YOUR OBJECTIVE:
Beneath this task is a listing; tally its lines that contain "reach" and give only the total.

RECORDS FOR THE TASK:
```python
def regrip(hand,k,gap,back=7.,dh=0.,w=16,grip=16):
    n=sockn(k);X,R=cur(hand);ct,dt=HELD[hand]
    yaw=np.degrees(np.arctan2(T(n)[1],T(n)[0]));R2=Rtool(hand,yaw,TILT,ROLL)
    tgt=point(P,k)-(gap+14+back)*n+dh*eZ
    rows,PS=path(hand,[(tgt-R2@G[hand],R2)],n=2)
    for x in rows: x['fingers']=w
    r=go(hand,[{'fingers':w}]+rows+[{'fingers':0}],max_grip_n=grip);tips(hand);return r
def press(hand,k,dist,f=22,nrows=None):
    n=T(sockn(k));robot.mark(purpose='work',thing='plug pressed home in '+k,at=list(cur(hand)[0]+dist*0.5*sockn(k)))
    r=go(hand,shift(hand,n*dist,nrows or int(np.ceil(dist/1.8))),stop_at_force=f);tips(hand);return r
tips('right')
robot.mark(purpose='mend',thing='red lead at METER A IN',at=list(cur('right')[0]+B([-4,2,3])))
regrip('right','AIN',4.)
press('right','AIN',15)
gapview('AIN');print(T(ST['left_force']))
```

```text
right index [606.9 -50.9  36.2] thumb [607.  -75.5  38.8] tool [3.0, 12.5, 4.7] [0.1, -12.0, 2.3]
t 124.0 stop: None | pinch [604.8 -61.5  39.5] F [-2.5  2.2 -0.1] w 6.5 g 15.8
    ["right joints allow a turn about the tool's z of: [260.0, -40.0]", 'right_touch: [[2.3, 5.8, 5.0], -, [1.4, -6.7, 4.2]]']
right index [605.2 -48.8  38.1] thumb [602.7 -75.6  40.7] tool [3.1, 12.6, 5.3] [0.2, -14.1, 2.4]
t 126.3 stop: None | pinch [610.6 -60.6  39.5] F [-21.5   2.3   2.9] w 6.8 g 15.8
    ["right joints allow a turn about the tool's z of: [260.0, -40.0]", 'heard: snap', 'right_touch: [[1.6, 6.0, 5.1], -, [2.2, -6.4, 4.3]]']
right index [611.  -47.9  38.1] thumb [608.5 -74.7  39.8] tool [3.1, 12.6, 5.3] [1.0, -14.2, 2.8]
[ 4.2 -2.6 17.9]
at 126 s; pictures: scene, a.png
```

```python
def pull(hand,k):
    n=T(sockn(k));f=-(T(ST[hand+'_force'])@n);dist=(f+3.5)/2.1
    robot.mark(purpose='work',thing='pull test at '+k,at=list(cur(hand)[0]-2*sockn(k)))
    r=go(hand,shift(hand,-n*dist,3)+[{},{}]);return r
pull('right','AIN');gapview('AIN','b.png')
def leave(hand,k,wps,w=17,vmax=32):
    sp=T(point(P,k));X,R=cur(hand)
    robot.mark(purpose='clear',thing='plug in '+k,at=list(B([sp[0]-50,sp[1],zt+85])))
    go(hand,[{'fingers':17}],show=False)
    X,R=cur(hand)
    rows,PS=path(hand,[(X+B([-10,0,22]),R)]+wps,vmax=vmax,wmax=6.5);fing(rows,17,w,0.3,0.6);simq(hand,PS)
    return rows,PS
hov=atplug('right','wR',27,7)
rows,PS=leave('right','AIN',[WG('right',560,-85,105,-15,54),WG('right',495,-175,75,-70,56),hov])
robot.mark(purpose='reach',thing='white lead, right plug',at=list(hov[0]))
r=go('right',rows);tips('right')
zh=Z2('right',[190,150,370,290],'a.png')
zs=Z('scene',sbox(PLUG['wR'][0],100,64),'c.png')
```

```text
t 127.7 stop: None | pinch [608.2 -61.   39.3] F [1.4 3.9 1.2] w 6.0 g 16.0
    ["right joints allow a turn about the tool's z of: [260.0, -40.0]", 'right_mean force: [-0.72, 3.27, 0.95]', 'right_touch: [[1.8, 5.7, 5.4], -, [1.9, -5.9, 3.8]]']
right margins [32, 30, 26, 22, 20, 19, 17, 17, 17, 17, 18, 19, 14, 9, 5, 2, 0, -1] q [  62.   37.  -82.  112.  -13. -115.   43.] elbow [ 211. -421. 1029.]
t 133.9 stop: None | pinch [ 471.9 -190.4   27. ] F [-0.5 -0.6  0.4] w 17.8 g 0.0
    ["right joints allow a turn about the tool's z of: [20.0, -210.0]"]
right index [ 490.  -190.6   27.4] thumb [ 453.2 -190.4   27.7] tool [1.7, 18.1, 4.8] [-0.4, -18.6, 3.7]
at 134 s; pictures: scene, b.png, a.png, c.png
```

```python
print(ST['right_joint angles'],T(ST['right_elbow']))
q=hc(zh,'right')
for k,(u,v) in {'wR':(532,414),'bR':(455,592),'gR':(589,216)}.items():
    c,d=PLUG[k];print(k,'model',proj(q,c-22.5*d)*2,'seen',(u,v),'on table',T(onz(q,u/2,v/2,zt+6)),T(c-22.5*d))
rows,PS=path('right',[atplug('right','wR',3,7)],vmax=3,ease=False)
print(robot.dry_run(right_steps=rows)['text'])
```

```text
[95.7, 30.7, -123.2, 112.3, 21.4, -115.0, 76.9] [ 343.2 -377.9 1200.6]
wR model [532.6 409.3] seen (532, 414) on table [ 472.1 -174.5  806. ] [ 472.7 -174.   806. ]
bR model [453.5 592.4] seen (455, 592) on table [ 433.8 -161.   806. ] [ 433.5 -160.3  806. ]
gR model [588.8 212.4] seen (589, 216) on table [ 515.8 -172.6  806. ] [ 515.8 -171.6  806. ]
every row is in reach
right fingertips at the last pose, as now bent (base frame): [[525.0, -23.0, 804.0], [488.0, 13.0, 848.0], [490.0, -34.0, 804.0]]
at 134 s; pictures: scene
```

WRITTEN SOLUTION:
2